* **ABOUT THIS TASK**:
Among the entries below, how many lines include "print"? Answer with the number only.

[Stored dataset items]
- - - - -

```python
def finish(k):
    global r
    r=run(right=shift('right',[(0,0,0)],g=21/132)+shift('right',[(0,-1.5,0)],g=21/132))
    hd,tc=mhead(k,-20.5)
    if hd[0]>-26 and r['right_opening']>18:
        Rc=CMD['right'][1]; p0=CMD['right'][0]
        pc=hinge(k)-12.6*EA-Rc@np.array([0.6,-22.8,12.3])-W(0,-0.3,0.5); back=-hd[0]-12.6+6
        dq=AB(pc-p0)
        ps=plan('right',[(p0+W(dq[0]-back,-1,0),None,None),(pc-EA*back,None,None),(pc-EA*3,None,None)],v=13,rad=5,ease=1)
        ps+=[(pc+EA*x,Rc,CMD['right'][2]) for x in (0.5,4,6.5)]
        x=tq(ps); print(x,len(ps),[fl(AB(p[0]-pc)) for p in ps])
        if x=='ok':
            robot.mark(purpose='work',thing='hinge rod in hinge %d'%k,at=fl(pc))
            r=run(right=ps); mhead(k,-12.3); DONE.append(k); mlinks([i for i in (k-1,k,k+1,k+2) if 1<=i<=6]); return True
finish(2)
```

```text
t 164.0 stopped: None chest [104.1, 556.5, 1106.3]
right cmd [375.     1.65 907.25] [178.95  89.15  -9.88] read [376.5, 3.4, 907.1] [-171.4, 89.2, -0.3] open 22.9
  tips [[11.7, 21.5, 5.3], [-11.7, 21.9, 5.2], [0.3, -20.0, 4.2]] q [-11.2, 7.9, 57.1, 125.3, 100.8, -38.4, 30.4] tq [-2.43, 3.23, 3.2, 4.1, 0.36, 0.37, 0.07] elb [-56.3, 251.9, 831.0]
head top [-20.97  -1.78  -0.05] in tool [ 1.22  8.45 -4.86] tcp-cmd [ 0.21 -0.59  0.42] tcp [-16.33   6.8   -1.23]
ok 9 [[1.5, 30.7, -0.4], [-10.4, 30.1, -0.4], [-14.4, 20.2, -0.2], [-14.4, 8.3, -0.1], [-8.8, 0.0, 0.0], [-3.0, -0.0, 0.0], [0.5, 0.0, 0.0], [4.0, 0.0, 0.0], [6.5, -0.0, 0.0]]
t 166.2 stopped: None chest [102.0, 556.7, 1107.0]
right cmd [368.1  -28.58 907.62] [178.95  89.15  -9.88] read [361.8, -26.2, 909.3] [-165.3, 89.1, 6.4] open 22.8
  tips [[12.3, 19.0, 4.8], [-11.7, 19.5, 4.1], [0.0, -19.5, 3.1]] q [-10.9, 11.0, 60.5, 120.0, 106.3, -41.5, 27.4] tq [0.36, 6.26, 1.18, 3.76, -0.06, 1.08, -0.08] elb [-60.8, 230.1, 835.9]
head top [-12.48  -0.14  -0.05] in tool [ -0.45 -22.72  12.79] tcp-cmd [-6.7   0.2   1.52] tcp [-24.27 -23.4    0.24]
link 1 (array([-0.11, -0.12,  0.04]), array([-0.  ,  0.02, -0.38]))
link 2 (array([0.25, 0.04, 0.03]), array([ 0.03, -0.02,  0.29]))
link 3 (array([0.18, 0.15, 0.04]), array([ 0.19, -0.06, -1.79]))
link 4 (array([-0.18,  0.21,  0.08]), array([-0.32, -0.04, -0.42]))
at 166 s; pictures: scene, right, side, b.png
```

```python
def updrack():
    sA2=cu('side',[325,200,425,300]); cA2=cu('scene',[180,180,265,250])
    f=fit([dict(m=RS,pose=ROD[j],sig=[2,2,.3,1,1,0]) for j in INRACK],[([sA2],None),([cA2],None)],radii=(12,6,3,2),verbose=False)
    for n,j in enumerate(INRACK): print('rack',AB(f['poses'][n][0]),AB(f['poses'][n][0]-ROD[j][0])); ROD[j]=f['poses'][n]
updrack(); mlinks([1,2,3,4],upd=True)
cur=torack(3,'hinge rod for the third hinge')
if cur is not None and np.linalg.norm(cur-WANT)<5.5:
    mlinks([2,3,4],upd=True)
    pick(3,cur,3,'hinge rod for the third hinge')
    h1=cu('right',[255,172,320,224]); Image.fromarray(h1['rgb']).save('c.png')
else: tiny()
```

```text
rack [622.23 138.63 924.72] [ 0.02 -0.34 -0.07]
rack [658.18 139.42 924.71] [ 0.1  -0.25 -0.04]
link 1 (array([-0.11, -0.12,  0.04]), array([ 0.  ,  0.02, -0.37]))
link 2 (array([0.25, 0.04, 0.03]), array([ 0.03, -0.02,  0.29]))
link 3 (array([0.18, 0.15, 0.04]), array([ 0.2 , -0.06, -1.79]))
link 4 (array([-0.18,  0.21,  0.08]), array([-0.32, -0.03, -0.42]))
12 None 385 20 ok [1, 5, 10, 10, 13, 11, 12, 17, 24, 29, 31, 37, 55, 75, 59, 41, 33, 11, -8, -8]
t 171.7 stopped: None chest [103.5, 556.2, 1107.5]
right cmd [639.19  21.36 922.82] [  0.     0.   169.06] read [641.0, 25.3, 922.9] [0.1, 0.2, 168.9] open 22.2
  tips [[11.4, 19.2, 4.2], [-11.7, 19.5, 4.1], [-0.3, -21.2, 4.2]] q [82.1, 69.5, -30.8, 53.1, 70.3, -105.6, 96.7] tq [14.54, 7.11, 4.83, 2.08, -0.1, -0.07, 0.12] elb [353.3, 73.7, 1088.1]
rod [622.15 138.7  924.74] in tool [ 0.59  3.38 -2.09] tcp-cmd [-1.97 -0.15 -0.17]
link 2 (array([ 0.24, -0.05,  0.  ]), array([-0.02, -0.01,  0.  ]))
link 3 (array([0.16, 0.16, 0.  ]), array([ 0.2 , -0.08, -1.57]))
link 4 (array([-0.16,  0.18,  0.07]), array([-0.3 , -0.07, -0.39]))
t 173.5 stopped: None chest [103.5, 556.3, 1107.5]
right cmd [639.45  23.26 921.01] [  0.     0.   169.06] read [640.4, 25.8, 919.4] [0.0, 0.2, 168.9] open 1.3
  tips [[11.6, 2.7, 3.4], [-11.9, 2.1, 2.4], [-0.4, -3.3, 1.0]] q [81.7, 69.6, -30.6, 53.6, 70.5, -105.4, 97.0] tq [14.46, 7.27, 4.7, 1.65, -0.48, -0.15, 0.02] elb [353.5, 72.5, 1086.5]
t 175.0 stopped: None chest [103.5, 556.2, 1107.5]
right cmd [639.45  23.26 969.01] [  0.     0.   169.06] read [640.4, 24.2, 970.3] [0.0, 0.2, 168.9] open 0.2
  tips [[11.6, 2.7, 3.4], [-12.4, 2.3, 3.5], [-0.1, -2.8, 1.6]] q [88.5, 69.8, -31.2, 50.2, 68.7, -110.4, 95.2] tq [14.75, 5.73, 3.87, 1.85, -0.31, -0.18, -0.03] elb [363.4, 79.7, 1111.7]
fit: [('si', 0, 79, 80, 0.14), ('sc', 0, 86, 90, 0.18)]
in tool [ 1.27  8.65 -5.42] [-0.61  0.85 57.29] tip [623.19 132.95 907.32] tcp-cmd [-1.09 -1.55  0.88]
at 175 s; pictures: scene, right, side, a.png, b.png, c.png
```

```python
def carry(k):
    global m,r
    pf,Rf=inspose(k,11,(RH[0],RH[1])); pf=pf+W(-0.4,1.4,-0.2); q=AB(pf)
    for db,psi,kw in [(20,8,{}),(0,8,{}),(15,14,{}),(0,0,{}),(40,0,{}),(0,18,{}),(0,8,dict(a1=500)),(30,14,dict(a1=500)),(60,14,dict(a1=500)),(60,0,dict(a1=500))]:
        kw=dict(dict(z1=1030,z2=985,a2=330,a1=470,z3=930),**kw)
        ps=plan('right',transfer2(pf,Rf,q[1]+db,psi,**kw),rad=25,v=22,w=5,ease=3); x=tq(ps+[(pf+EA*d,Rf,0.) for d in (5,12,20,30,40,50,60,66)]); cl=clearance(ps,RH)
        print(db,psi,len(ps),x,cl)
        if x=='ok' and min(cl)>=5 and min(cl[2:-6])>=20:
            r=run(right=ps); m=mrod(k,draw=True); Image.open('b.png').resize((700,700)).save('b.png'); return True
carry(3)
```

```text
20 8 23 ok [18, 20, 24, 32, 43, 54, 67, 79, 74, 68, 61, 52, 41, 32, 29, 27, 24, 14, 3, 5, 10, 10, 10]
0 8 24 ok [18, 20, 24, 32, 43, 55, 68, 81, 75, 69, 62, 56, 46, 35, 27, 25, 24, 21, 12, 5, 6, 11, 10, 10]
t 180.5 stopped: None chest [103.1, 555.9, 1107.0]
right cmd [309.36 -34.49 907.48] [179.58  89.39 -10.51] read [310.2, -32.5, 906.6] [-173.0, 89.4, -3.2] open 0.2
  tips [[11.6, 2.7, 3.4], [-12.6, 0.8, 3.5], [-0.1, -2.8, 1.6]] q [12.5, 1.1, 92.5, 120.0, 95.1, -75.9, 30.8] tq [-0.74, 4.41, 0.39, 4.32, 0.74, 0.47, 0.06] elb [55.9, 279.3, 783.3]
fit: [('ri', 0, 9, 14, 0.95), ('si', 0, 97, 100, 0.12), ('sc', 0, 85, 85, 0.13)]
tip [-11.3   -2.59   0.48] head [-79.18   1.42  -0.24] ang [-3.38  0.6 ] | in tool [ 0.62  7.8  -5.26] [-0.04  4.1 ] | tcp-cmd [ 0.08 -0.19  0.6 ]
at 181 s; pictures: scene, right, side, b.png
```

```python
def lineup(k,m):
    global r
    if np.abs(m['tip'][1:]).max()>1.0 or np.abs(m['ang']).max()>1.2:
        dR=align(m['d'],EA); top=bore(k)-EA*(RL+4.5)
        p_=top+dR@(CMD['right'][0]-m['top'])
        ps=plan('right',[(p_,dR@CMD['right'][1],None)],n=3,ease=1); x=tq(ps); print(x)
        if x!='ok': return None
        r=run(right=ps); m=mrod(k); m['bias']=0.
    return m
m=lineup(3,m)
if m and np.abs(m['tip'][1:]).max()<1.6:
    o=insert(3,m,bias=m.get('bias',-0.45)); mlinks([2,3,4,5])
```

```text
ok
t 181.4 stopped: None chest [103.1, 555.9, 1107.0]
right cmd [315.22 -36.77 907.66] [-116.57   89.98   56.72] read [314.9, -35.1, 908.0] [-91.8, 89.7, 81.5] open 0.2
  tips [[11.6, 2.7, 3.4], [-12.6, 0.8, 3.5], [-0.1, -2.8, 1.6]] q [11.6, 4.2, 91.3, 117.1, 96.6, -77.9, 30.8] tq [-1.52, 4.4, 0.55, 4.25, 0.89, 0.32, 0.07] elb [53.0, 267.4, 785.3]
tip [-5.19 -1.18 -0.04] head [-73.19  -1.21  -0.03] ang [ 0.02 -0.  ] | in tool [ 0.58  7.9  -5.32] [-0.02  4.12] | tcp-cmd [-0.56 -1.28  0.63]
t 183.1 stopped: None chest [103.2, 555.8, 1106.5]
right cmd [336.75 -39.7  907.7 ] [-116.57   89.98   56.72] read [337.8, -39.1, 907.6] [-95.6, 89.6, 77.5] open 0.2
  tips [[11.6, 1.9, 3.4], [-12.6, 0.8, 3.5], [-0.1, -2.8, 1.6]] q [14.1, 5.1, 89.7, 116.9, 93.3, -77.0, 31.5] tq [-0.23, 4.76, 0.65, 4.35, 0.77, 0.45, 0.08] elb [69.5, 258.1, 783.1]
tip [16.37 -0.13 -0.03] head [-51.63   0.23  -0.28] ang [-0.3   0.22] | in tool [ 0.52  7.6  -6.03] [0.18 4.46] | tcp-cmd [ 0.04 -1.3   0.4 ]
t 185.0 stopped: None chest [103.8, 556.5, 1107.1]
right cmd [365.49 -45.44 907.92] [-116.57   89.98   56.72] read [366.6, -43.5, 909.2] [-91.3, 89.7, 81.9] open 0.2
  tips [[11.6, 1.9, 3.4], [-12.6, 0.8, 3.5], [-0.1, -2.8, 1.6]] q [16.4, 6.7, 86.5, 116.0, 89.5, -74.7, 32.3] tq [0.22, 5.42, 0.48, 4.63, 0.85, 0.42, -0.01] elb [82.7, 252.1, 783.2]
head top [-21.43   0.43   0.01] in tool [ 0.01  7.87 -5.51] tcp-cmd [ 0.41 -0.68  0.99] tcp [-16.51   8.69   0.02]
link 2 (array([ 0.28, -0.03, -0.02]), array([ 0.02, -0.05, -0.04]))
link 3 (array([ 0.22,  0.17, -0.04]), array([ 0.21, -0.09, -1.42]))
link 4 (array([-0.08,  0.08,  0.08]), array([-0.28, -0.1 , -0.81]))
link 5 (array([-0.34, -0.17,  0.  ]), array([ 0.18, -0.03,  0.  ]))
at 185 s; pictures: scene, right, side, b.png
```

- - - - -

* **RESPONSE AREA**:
4